This delicious fall inspired Hearty Autumn-Harvest Salad with Apples will have everyone talking! It is packed full of beautiful, fall flavors like apple, sweet potato and cherries, and is the perfect addition to your holiday table. 


Units Scale
  • 1 5 oz box Baby Spinach & Arugula Mix
  • 1 cup Lundberg Wild Blend Wild Rice, cooked
  • 1 tbsp Chosen Foods 100% Pure Avocado Oil
  • 1 large Sweet Potato, peeled and diced into 1/2 in cubes
  • 12 tsp Cayenne Pepper
  • 1 tsp Ground Cumin
  • 1 tsp Ground Cinnamon
  • 1/2 tsp Redmond Real Fine Sea Salt
  • 2 Honeycrisp Apples, cored and diced into 1/2 in cubes
  • Dried Cherries
  • 2/3 cup Extra Virgin Olive Oil
  • 1/3 cup Balsamic Vinegar
  • 2 tbsp Pure Maple Syrup, such as Crown Maple Syrup
  • 1 Garlic Clove, minced
  • 1/2 tsp Freshly Ground Black Pepper
  • 1/2 tsp Himalayan Pink Salt
  • 1 tsp Fresh Rosemary, finely minced
  • 1 tsp Fresh Thyme, finely minced


  1. Prep the rice: Cook the wild rice according to the package directions, and roast the sweet potato in the skillet or the oven. (The sweet potato directions are listed in the recipe notes section below).
  2. Roast the sweet potato: Add the diced potatoes, avocado oil, cayenne pepper, cumin, cinnamon and salt and stir to combine. Add to a skillet or a lined baking sheet with parchment paper, and cook accordingly. (Cooking methods are listed in the notes section).
  3. Assemble: Add the salad mix to a large bowl, then top it with the cooked rice, roasted sweet potatoes, apples and cherries. 
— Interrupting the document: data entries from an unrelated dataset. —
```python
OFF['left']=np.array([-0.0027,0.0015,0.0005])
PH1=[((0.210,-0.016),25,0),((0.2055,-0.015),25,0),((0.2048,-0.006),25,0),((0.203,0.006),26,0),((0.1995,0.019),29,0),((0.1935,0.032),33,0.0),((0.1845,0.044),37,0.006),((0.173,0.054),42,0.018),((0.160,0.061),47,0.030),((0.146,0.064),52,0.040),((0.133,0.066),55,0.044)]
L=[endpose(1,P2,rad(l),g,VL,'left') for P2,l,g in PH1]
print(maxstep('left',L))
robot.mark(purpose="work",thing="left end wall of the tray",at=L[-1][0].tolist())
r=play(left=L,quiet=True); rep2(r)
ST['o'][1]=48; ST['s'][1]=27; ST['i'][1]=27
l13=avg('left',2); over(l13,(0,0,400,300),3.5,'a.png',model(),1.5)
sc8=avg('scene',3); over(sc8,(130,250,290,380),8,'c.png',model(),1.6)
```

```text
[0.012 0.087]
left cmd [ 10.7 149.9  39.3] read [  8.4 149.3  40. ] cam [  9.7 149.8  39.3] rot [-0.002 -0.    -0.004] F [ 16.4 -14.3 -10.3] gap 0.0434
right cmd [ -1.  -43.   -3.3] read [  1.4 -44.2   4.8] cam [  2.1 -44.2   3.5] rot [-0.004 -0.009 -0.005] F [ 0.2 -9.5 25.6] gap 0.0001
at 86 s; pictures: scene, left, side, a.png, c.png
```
  4. Make the vinaigrette: To a food processor, add the olive oil, balsamic, maple syrup, garlic, salt and pepper. Blend until emulsified and creamy, about 30 seconds. Transfer to a jar, then add the fresh herbs. Shake or stir to combine.
  5. Serve: Drizzle the dressing over the salad, toss and serve immediately.
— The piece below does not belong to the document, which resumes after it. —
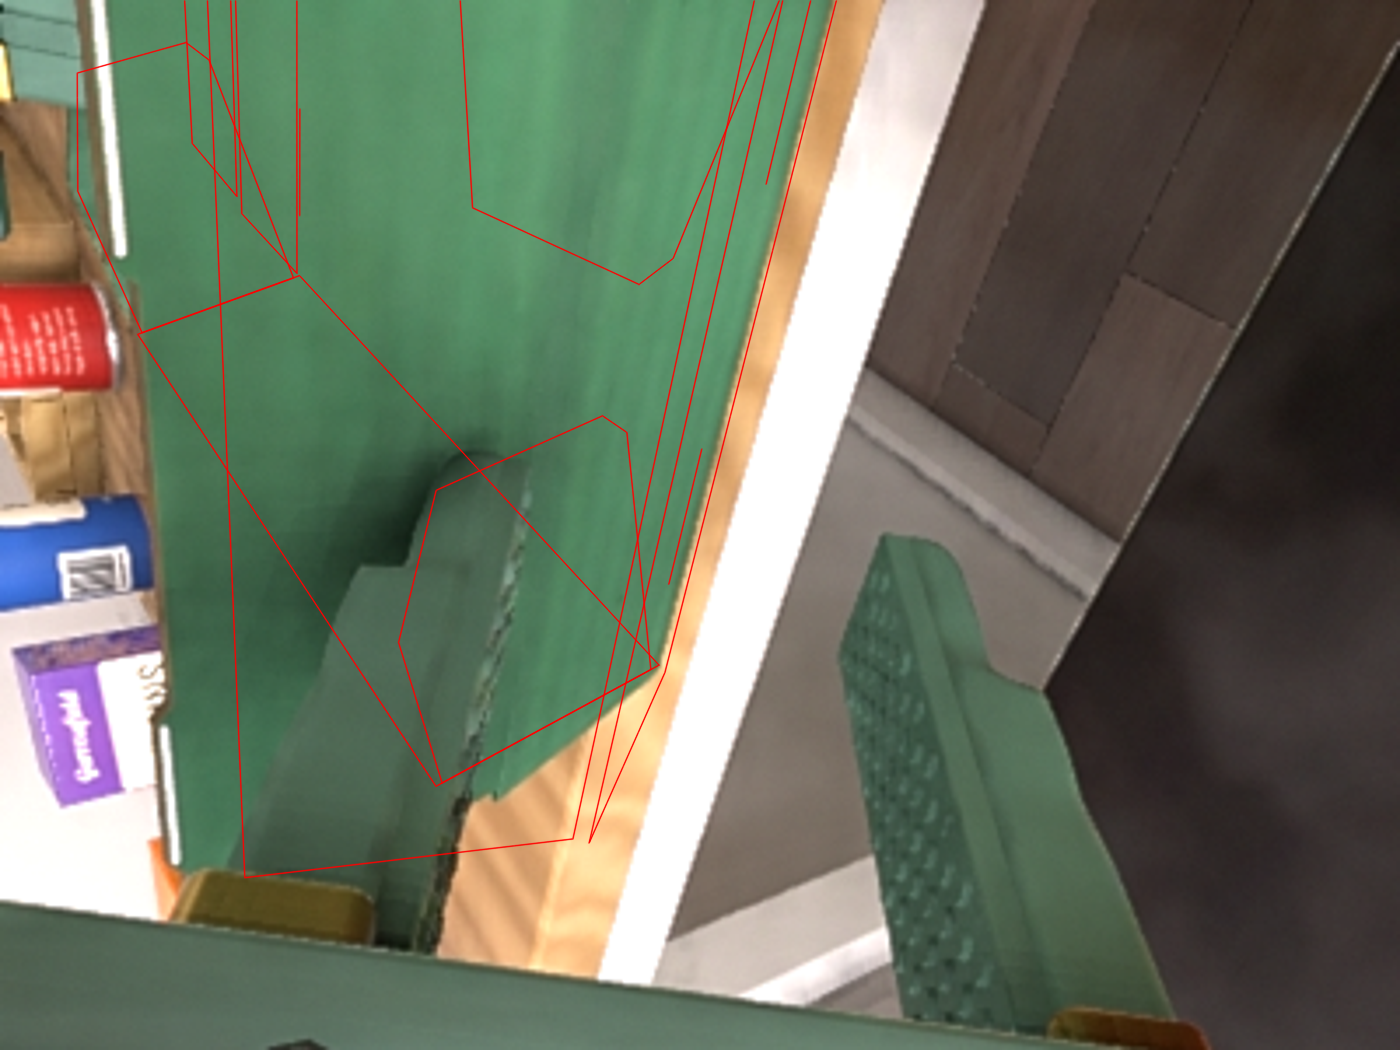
  • Sweet Potato: Either roast the sweet potatoes in the oven at 425 degrees for 20-25 minutes, or roast it in a pan on the stove, which is faster. If you do roast the potatoes on the stove, just add some oil and roast over medium heat for about 12-15 minutes. (Make sure to roast until the sweet potatoes are fork-tender & crisp around the edges). 
  • Sweet Potato & Cayenne Pepper: If you don’t have a pretty large potato then only use one teaspoon of cayenne pepper, or it will be too spicy. If the potato is large enough then the level of spice, in my opinion, is pretty nice.
  • Herbs: For this recipe, you can either use one teaspoon each of the fresh herbs, or use one or two teaspoons of my DIY Garden Herb Salt to add to the dressing.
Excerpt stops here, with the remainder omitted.